I now regret not spending more time on this article, as I think it deserves (as Ceoil first requested) a proper review by an expert, which I am not. DrKiernan (talk) 14:19, 3 December 2008 (UTC)[reply]
- Leaning towards support, but some comments:
- "Imagism as a movement was launched with H.D. as its prime exponent." Shouldn't this be cited?
- "All of her poetry up to the end of the 1930s was written in an Imagist mode, with a spare use of language, a rhetorical structure based on analogy rather than simile, metaphor or symbolism and a classical purity of surface that can often mask an underlying dramatic energy.[citation needed]" This cneeded stuff should be fixed.
- This was from a very early draft. Now pared down. Ceoil (talk) 21:59, 10 December 2008 (UTC)[reply]
- "Gilbert was killed in action. H.D. moved in with Cecil Gray, a friend of Lawrence's. She became pregnant with..." Maybe a bit choppy. And for the reader this information for her affair with Gray (who is he? How did the affair occurred?) comes a bit briskly.--
- reworded and expanded (not by me). Ceoil (talk) 21:59, 10 December 2008 (UTC)[reply]
Yannismarou (talk) 15:00, 10 December 2008 (UTC)[reply]

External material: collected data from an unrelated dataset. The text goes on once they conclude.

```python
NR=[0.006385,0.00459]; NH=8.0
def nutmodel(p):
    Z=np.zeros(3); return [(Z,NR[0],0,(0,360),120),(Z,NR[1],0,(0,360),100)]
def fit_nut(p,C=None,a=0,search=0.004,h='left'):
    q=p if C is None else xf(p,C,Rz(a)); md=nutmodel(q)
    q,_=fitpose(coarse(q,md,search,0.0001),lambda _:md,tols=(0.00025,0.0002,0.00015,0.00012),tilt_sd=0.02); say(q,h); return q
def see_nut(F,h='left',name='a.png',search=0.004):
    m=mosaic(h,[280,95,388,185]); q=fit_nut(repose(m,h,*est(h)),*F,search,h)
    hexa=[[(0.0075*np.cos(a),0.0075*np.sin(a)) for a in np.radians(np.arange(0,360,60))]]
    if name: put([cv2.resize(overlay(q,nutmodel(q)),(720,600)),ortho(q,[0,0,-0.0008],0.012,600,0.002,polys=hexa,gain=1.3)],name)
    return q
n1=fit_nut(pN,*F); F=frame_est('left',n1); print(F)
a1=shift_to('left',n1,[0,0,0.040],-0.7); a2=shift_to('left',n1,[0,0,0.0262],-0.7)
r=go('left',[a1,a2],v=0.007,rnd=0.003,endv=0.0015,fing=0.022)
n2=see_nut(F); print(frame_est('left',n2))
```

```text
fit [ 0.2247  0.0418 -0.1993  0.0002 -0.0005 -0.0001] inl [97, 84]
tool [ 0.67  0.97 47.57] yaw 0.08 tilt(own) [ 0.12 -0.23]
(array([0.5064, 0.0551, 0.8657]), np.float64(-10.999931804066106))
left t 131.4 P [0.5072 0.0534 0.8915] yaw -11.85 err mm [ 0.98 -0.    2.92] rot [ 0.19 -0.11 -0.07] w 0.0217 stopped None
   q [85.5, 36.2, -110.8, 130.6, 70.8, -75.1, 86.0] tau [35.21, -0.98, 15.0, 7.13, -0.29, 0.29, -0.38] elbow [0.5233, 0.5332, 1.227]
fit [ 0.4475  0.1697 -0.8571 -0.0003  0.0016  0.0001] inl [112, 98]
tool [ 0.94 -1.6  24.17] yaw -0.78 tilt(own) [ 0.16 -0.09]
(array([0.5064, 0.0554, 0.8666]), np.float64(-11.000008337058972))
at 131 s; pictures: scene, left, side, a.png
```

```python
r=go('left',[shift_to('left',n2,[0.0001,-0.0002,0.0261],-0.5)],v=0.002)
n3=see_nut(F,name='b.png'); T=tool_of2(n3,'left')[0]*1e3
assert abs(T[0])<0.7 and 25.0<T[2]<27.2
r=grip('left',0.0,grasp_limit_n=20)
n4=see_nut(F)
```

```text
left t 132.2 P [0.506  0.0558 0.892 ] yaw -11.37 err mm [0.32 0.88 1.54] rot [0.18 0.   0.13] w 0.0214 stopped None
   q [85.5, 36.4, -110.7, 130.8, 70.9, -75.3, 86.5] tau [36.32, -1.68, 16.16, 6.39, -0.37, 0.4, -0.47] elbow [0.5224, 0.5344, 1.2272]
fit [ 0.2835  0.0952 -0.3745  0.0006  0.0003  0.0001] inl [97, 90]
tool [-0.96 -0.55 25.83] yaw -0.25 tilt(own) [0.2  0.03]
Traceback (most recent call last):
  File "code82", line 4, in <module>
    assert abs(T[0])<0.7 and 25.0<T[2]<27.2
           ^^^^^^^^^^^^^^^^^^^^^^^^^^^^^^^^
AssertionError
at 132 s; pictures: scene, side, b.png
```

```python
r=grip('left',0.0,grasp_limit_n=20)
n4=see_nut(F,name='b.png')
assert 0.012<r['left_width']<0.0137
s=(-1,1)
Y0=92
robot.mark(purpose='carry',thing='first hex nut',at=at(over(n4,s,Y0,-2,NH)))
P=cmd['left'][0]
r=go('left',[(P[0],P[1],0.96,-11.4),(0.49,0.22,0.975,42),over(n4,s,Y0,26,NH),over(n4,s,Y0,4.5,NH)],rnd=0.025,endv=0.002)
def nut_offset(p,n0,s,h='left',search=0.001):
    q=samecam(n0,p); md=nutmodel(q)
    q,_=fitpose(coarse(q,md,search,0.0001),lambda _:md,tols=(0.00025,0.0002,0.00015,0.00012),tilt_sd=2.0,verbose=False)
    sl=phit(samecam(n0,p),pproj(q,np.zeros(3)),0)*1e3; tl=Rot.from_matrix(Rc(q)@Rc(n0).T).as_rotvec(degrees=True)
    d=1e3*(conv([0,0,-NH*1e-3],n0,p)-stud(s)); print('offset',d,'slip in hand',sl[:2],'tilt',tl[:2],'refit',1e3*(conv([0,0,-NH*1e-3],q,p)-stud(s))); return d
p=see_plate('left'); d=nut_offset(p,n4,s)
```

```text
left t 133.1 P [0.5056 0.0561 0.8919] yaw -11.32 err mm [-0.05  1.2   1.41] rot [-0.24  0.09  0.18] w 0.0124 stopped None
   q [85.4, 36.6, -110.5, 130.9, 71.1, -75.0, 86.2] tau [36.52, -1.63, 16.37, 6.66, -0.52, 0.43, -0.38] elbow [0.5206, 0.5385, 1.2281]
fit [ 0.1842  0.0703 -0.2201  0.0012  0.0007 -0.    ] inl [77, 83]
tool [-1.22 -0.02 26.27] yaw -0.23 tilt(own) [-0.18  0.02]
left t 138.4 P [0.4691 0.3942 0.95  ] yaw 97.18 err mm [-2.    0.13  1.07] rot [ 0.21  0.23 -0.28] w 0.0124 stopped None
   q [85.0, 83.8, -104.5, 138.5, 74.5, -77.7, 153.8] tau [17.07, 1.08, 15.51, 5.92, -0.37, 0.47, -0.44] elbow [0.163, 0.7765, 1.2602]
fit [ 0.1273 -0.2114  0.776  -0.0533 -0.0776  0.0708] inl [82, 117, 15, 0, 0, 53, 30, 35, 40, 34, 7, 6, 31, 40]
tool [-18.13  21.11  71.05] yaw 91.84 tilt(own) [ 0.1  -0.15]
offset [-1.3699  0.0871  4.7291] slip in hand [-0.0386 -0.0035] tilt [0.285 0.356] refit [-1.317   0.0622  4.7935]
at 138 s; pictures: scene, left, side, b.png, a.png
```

- Asking for this to be Held. All of the above comments follow a common thread: the article is muddy. I think I need to do deeper research, find better, more widely accepted sources, better untwine the timeline in places, and generally bring more light into the facts of her life, career and influence. To properly achieve this will take to until early January. I realsie this is beyond the usual time allowed, but the more I read up on her, the more I think the page has the potential to be a fine example of a lit or biography FA. Ceoil (talk) 22:43, 10 December 2008 (UTC)[reply]
- Keep: It is close enough to our standards. IMO, let Ceoil continue to work on this at his own pace. --RelHistBuff (talk) 09:02, 12 December 2008 (UTC)[reply]
- The above discussion is preserved as an archive. Please do not modify it. No further edits should be made to this page.